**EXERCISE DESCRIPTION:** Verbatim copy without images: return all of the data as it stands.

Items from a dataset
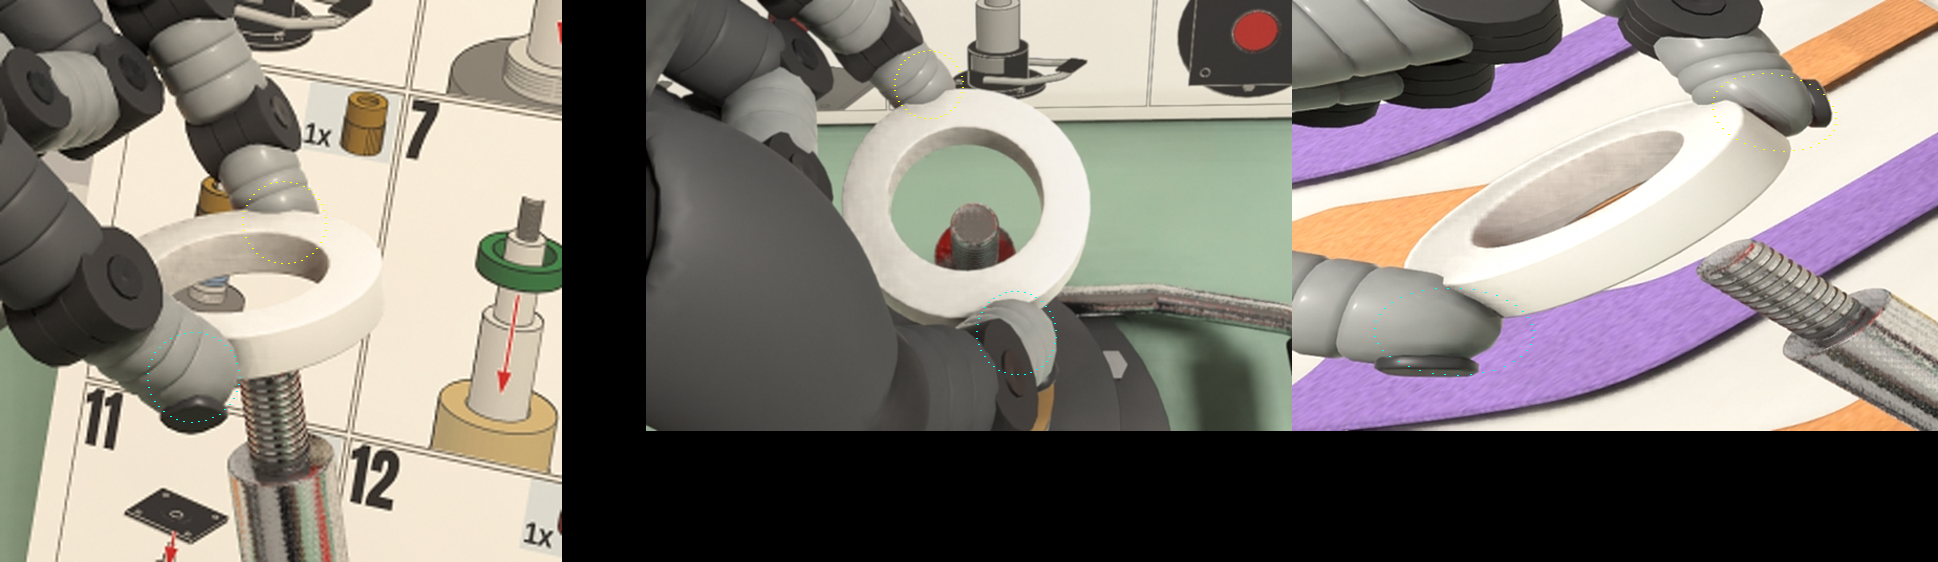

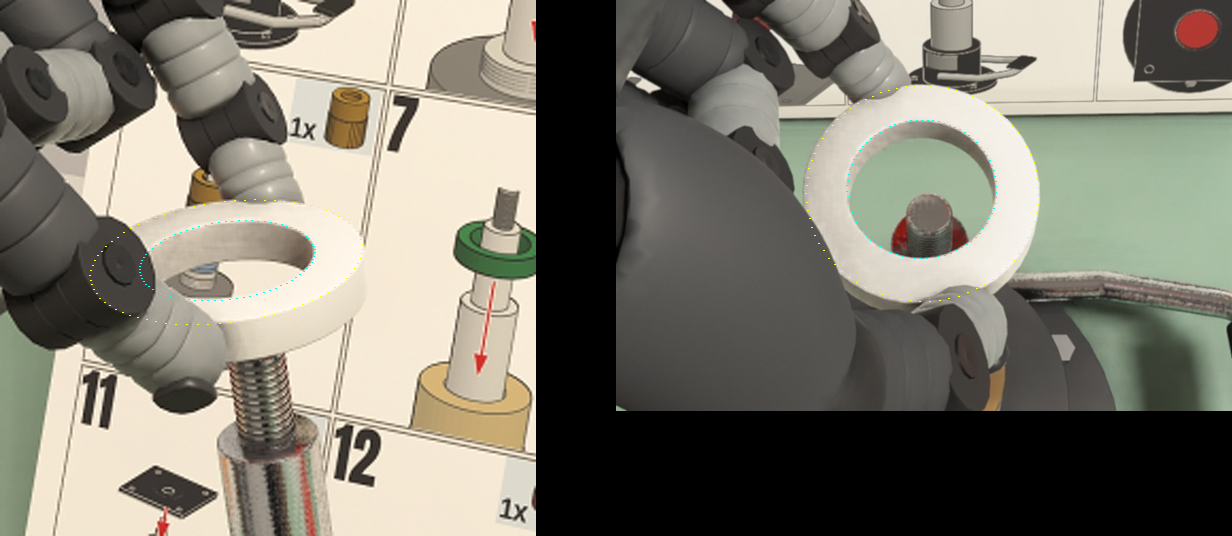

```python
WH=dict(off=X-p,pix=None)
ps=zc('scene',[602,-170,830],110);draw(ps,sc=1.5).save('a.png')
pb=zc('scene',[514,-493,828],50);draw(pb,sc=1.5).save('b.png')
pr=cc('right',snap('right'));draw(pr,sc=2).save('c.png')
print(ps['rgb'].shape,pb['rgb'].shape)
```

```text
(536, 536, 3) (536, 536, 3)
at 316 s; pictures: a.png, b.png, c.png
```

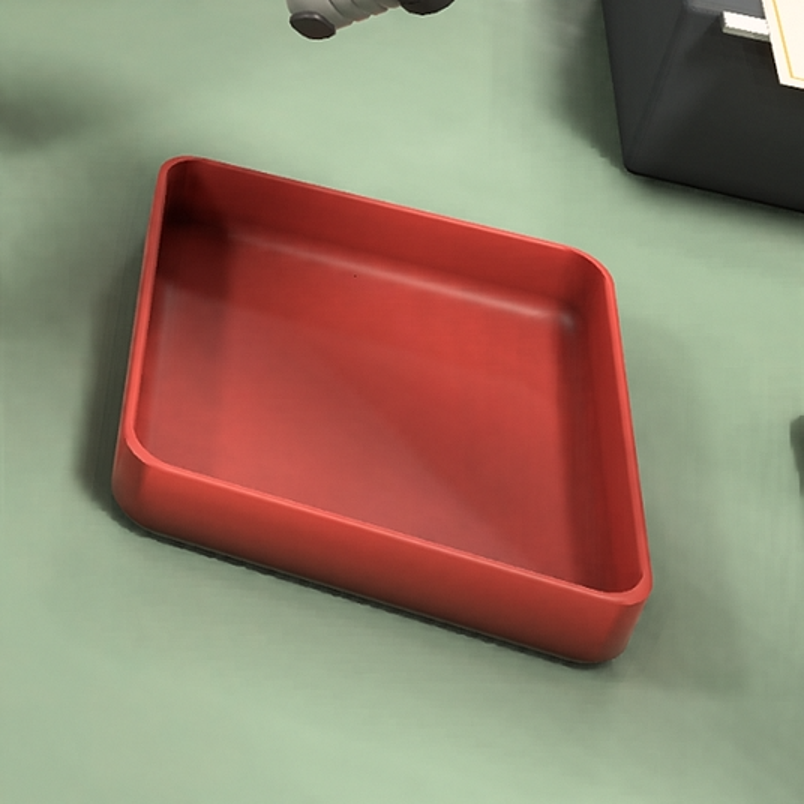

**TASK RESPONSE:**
```python
WH=dict(off=X-p,pix=None)
ps=zc('scene',[602,-170,830],110);draw(ps,sc=1.5).save('a.png')
pb=zc('scene',[514,-493,828],50);draw(pb,sc=1.5).save('b.png')
pr=cc('right',snap('right'));draw(pr,sc=2).save('c.png')
print(ps['rgb'].shape,pb['rgb'].shape)
```

```text
(536, 536, 3) (536, 536, 3)
at 316 s; pictures: a.png, b.png, c.png
```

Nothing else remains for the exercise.